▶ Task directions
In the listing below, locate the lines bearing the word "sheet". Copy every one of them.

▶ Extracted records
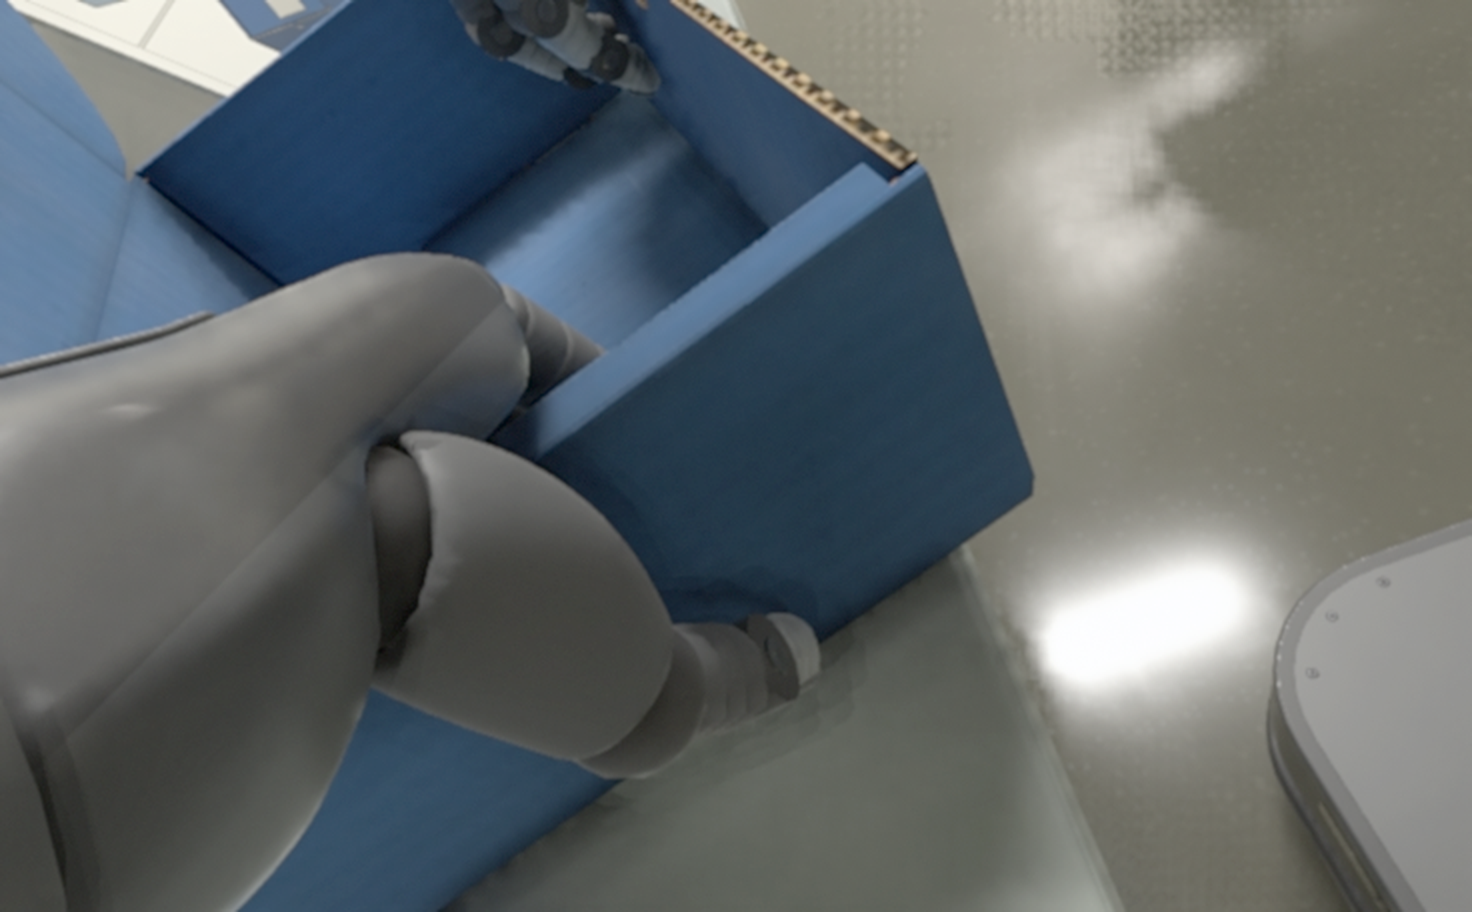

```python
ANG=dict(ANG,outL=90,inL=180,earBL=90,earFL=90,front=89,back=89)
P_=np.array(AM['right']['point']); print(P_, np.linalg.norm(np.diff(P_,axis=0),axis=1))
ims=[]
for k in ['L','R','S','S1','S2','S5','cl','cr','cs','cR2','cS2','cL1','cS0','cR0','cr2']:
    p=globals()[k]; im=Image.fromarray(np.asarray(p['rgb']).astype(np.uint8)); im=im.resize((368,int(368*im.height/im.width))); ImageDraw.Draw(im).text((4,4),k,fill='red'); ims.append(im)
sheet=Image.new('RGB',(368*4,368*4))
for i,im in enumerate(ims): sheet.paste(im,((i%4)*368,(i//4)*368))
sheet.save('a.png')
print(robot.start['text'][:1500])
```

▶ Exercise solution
sheet=Image.new('RGB',(368*4,368*4))
for i,im in enumerate(ims): sheet.paste(im,((i%4)*368,(i//4)*368))
sheet.save('a.png')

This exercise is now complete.